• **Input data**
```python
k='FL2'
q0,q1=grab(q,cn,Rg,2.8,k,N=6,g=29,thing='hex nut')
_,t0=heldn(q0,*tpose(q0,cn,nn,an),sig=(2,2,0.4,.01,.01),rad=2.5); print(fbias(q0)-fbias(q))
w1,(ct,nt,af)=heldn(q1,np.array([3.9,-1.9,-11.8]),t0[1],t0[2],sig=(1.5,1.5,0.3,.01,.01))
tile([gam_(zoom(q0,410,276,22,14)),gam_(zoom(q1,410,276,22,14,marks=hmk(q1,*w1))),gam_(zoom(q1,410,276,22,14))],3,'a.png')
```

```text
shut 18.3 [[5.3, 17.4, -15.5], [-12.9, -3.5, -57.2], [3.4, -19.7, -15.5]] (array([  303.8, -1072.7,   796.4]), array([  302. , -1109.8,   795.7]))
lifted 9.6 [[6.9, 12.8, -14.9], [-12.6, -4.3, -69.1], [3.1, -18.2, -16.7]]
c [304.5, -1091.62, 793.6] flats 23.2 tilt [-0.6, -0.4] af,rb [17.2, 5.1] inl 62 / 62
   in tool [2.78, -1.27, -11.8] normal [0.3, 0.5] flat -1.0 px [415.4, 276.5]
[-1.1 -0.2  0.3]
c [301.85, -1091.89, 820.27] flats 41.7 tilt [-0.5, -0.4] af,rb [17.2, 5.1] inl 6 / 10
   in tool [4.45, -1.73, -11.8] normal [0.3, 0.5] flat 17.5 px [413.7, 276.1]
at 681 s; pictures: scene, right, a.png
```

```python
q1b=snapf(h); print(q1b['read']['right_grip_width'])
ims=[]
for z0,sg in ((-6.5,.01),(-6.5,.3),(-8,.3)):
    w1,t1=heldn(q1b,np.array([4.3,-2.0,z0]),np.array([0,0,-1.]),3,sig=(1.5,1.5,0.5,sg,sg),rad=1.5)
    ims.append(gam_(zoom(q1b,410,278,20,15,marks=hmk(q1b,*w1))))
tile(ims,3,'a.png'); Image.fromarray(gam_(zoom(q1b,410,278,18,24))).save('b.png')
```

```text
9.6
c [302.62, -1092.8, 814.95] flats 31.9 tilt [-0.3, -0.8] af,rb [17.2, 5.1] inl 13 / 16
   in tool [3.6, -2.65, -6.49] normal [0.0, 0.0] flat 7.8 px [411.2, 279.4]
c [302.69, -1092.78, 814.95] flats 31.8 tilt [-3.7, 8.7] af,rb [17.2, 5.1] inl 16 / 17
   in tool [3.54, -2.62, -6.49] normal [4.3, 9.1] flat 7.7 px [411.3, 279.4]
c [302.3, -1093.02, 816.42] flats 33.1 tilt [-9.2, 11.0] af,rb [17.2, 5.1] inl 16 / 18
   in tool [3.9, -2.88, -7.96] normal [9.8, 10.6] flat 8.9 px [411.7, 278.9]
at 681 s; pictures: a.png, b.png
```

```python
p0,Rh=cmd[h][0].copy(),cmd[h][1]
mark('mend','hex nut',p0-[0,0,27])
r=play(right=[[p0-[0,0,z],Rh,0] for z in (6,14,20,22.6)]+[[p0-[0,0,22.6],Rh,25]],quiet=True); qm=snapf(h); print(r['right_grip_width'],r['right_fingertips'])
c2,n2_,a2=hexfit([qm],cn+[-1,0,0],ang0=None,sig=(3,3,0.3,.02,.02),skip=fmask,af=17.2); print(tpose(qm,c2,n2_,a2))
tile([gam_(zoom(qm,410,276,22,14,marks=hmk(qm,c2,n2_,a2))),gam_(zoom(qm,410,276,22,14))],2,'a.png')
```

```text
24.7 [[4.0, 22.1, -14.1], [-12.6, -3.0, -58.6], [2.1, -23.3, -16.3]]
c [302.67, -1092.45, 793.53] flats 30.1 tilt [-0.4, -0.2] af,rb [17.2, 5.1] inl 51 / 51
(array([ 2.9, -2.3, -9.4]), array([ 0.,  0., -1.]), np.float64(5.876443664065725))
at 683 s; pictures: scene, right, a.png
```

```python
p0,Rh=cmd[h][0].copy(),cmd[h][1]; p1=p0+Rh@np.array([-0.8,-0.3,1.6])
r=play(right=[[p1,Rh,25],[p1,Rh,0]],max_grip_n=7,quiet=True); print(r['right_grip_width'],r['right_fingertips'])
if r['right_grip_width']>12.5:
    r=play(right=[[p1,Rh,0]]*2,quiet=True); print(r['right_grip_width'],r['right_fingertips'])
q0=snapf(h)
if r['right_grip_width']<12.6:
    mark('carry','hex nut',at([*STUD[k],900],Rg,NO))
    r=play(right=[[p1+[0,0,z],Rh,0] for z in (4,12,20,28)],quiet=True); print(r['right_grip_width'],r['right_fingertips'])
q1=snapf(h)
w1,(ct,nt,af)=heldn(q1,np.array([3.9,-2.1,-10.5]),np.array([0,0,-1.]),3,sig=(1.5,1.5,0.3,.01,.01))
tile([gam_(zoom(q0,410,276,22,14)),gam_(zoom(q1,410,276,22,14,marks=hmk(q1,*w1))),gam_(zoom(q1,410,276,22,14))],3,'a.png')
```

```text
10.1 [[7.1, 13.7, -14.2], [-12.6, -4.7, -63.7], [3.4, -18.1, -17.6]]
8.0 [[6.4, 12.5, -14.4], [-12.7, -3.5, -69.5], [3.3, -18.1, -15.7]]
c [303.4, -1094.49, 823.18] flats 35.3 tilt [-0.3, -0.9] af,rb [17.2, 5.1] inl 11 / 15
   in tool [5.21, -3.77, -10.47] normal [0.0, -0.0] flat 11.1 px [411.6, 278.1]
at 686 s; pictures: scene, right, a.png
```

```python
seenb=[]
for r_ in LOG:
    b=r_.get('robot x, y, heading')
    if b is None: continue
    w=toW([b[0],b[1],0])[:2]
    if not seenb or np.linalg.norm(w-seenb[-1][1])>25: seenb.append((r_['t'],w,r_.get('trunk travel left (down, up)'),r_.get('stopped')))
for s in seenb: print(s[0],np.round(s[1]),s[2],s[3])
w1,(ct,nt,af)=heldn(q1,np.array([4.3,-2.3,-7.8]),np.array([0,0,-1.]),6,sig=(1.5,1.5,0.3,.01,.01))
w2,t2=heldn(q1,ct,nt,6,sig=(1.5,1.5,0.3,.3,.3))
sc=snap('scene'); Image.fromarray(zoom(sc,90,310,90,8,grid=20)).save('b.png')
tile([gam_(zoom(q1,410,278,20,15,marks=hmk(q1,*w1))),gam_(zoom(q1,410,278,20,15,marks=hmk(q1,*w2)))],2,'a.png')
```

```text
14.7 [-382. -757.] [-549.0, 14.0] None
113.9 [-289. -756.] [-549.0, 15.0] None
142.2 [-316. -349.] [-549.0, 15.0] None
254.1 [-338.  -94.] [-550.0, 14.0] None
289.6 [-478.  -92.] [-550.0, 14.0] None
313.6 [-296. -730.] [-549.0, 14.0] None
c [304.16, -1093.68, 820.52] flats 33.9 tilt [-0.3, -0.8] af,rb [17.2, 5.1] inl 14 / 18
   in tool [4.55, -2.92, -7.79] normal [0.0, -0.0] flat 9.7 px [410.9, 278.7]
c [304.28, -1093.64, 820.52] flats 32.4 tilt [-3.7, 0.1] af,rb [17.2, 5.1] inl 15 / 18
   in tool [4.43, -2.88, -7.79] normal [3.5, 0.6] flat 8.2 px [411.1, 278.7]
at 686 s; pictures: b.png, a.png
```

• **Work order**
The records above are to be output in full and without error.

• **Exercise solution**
```python
k='FL2'
q0,q1=grab(q,cn,Rg,2.8,k,N=6,g=29,thing='hex nut')
_,t0=heldn(q0,*tpose(q0,cn,nn,an),sig=(2,2,0.4,.01,.01),rad=2.5); print(fbias(q0)-fbias(q))
w1,(ct,nt,af)=heldn(q1,np.array([3.9,-1.9,-11.8]),t0[1],t0[2],sig=(1.5,1.5,0.3,.01,.01))
tile([gam_(zoom(q0,410,276,22,14)),gam_(zoom(q1,410,276,22,14,marks=hmk(q1,*w1))),gam_(zoom(q1,410,276,22,14))],3,'a.png')
```

```text
shut 18.3 [[5.3, 17.4, -15.5], [-12.9, -3.5, -57.2], [3.4, -19.7, -15.5]] (array([  303.8, -1072.7,   796.4]), array([  302. , -1109.8,   795.7]))
lifted 9.6 [[6.9, 12.8, -14.9], [-12.6, -4.3, -69.1], [3.1, -18.2, -16.7]]
c [304.5, -1091.62, 793.6] flats 23.2 tilt [-0.6, -0.4] af,rb [17.2, 5.1] inl 62 / 62
   in tool [2.78, -1.27, -11.8] normal [0.3, 0.5] flat -1.0 px [415.4, 276.5]
[-1.1 -0.2  0.3]
c [301.85, -1091.89, 820.27] flats 41.7 tilt [-0.5, -0.4] af,rb [17.2, 5.1] inl 6 / 10
   in tool [4.45, -1.73, -11.8] normal [0.3, 0.5] flat 17.5 px [413.7, 276.1]
at 681 s; pictures: scene, right, a.png
```

```python
q1b=snapf(h); print(q1b['read']['right_grip_width'])
ims=[]
for z0,sg in ((-6.5,.01),(-6.5,.3),(-8,.3)):
    w1,t1=heldn(q1b,np.array([4.3,-2.0,z0]),np.array([0,0,-1.]),3,sig=(1.5,1.5,0.5,sg,sg),rad=1.5)
    ims.append(gam_(zoom(q1b,410,278,20,15,marks=hmk(q1b,*w1))))
tile(ims,3,'a.png'); Image.fromarray(gam_(zoom(q1b,410,278,18,24))).save('b.png')
```

```text
9.6
c [302.62, -1092.8, 814.95] flats 31.9 tilt [-0.3, -0.8] af,rb [17.2, 5.1] inl 13 / 16
   in tool [3.6, -2.65, -6.49] normal [0.0, 0.0] flat 7.8 px [411.2, 279.4]
c [302.69, -1092.78, 814.95] flats 31.8 tilt [-3.7, 8.7] af,rb [17.2, 5.1] inl 16 / 17
   in tool [3.54, -2.62, -6.49] normal [4.3, 9.1] flat 7.7 px [411.3, 279.4]
c [302.3, -1093.02, 816.42] flats 33.1 tilt [-9.2, 11.0] af,rb [17.2, 5.1] inl 16 / 18
   in tool [3.9, -2.88, -7.96] normal [9.8, 10.6] flat 8.9 px [411.7, 278.9]
at 681 s; pictures: a.png, b.png
```

```python
p0,Rh=cmd[h][0].copy(),cmd[h][1]
mark('mend','hex nut',p0-[0,0,27])
r=play(right=[[p0-[0,0,z],Rh,0] for z in (6,14,20,22.6)]+[[p0-[0,0,22.6],Rh,25]],quiet=True); qm=snapf(h); print(r['right_grip_width'],r['right_fingertips'])
c2,n2_,a2=hexfit([qm],cn+[-1,0,0],ang0=None,sig=(3,3,0.3,.02,.02),skip=fmask,af=17.2); print(tpose(qm,c2,n2_,a2))
tile([gam_(zoom(qm,410,276,22,14,marks=hmk(qm,c2,n2_,a2))),gam_(zoom(qm,410,276,22,14))],2,'a.png')
```

```text
24.7 [[4.0, 22.1, -14.1], [-12.6, -3.0, -58.6], [2.1, -23.3, -16.3]]
c [302.67, -1092.45, 793.53] flats 30.1 tilt [-0.4, -0.2] af,rb [17.2, 5.1] inl 51 / 51
(array([ 2.9, -2.3, -9.4]), array([ 0.,  0., -1.]), np.float64(5.876443664065725))
at 683 s; pictures: scene, right, a.png
```

```python
p0,Rh=cmd[h][0].copy(),cmd[h][1]; p1=p0+Rh@np.array([-0.8,-0.3,1.6])
r=play(right=[[p1,Rh,25],[p1,Rh,0]],max_grip_n=7,quiet=True); print(r['right_grip_width'],r['right_fingertips'])
if r['right_grip_width']>12.5:
    r=play(right=[[p1,Rh,0]]*2,quiet=True); print(r['right_grip_width'],r['right_fingertips'])
q0=snapf(h)
if r['right_grip_width']<12.6:
    mark('carry','hex nut',at([*STUD[k],900],Rg,NO))
    r=play(right=[[p1+[0,0,z],Rh,0] for z in (4,12,20,28)],quiet=True); print(r['right_grip_width'],r['right_fingertips'])
q1=snapf(h)
w1,(ct,nt,af)=heldn(q1,np.array([3.9,-2.1,-10.5]),np.array([0,0,-1.]),3,sig=(1.5,1.5,0.3,.01,.01))
tile([gam_(zoom(q0,410,276,22,14)),gam_(zoom(q1,410,276,22,14,marks=hmk(q1,*w1))),gam_(zoom(q1,410,276,22,14))],3,'a.png')
```

```text
10.1 [[7.1, 13.7, -14.2], [-12.6, -4.7, -63.7], [3.4, -18.1, -17.6]]
8.0 [[6.4, 12.5, -14.4], [-12.7, -3.5, -69.5], [3.3, -18.1, -15.7]]
c [303.4, -1094.49, 823.18] flats 35.3 tilt [-0.3, -0.9] af,rb [17.2, 5.1] inl 11 / 15
   in tool [5.21, -3.77, -10.47] normal [0.0, -0.0] flat 11.1 px [411.6, 278.1]
at 686 s; pictures: scene, right, a.png
```

```python
seenb=[]
for r_ in LOG:
    b=r_.get('robot x, y, heading')
    if b is None: continue
    w=toW([b[0],b[1],0])[:2]
    if not seenb or np.linalg.norm(w-seenb[-1][1])>25: seenb.append((r_['t'],w,r_.get('trunk travel left (down, up)'),r_.get('stopped')))
for s in seenb: print(s[0],np.round(s[1]),s[2],s[3])
w1,(ct,nt,af)=heldn(q1,np.array([4.3,-2.3,-7.8]),np.array([0,0,-1.]),6,sig=(1.5,1.5,0.3,.01,.01))
w2,t2=heldn(q1,ct,nt,6,sig=(1.5,1.5,0.3,.3,.3))
sc=snap('scene'); Image.fromarray(zoom(sc,90,310,90,8,grid=20)).save('b.png')
tile([gam_(zoom(q1,410,278,20,15,marks=hmk(q1,*w1))),gam_(zoom(q1,410,278,20,15,marks=hmk(q1,*w2)))],2,'a.png')
```

```text
14.7 [-382. -757.] [-549.0, 14.0] None
113.9 [-289. -756.] [-549.0, 15.0] None
142.2 [-316. -349.] [-549.0, 15.0] None
254.1 [-338.  -94.] [-550.0, 14.0] None
289.6 [-478.  -92.] [-550.0, 14.0] None
313.6 [-296. -730.] [-549.0, 14.0] None
c [304.16, -1093.68, 820.52] flats 33.9 tilt [-0.3, -0.8] af,rb [17.2, 5.1] inl 14 / 18
   in tool [4.55, -2.92, -7.79] normal [0.0, -0.0] flat 9.7 px [410.9, 278.7]
c [304.28, -1093.64, 820.52] flats 32.4 tilt [-3.7, 0.1] af,rb [17.2, 5.1] inl 15 / 18
   in tool [4.43, -2.88, -7.79] normal [3.5, 0.6] flat 8.2 px [411.1, 278.7]
at 686 s; pictures: b.png, a.png
```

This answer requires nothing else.